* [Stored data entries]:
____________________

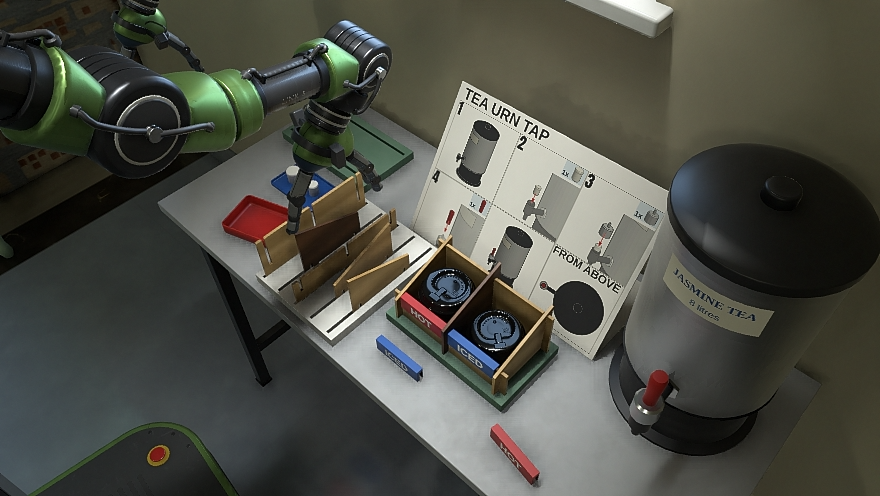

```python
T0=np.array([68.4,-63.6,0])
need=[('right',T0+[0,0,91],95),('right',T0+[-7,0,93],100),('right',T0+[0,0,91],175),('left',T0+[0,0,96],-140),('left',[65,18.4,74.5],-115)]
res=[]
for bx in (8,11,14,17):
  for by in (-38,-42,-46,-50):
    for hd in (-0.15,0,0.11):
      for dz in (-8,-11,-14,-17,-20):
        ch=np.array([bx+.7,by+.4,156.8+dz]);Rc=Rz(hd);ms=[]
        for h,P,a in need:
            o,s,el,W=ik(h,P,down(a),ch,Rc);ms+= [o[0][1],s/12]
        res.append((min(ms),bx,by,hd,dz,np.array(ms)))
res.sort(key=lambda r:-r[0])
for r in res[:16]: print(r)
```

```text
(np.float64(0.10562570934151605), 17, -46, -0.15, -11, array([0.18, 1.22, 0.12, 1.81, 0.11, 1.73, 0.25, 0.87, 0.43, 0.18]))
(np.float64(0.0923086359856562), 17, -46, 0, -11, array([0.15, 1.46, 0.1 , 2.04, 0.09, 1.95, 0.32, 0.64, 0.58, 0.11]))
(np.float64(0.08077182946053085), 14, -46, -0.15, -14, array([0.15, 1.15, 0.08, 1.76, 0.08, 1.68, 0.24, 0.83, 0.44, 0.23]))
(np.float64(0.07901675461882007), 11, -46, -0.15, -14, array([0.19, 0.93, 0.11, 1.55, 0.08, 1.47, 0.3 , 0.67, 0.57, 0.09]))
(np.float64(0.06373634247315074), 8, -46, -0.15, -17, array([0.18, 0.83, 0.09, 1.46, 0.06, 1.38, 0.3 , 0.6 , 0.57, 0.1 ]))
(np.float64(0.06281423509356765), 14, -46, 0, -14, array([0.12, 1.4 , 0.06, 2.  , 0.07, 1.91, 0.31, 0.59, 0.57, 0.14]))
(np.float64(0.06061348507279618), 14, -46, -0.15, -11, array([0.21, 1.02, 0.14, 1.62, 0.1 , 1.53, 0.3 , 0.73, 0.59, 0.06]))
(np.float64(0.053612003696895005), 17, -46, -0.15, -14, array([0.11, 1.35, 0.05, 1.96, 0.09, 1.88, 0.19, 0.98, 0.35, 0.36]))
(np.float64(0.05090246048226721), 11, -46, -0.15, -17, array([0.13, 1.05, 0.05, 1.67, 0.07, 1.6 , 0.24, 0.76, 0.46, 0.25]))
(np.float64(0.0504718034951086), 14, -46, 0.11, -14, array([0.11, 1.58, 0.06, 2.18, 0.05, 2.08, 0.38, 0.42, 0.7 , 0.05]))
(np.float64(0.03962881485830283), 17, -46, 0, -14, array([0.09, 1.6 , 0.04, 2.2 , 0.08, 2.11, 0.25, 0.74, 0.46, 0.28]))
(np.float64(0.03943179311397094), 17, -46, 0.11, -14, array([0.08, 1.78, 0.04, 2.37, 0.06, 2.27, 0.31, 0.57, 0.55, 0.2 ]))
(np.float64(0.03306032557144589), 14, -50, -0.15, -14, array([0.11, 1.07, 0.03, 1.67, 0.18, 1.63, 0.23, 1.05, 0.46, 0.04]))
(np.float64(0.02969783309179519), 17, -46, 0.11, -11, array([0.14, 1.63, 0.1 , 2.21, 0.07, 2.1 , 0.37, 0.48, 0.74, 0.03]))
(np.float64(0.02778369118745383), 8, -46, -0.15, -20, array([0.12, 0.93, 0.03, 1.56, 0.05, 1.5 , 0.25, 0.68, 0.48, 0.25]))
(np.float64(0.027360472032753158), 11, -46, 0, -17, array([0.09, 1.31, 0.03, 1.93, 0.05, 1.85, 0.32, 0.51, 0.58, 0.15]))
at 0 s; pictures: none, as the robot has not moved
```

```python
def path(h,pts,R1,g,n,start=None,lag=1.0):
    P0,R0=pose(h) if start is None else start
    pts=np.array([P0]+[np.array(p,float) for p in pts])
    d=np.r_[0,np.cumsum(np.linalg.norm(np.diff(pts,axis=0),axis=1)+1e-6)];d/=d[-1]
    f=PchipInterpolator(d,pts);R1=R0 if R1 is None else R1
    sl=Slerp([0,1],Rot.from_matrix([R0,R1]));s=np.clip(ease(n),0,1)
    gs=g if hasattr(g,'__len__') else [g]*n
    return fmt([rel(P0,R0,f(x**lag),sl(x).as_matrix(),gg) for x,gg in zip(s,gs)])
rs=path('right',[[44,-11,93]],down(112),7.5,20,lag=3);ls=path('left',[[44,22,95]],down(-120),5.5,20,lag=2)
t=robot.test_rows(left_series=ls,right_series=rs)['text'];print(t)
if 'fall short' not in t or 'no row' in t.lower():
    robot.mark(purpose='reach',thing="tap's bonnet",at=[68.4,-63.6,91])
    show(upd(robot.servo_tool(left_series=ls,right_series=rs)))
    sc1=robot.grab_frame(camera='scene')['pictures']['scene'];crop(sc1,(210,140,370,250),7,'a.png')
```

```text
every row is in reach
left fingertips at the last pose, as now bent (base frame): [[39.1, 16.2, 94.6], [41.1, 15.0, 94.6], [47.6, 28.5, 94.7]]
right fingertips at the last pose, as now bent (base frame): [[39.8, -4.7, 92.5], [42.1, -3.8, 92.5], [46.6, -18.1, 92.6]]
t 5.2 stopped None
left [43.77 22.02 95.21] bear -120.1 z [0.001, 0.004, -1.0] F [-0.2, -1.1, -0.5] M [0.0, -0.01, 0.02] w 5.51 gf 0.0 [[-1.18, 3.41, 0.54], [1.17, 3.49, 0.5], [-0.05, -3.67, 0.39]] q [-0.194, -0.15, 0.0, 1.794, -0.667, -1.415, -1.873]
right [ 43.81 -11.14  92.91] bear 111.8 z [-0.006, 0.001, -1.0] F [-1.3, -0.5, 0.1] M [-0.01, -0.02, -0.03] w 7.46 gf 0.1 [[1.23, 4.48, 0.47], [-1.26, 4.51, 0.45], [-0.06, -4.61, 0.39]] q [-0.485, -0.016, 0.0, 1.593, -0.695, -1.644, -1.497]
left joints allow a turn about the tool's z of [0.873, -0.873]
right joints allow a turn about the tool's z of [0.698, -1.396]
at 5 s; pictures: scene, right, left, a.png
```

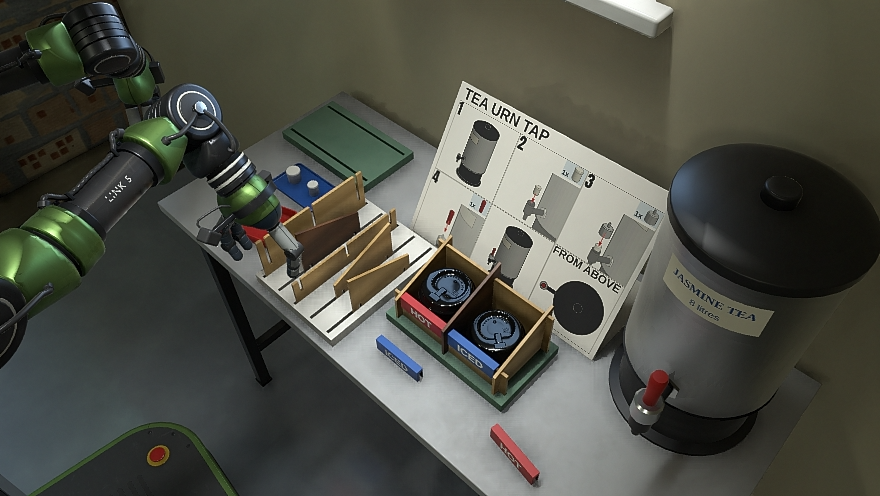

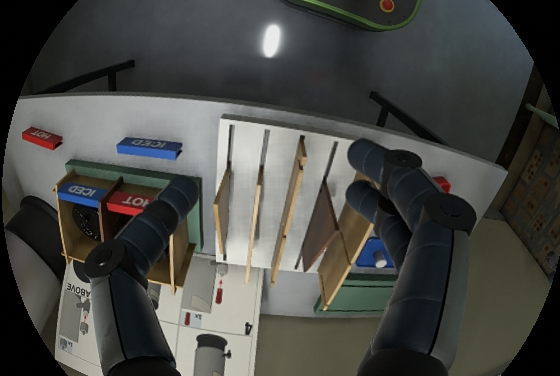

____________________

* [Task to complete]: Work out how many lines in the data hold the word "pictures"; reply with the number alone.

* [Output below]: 3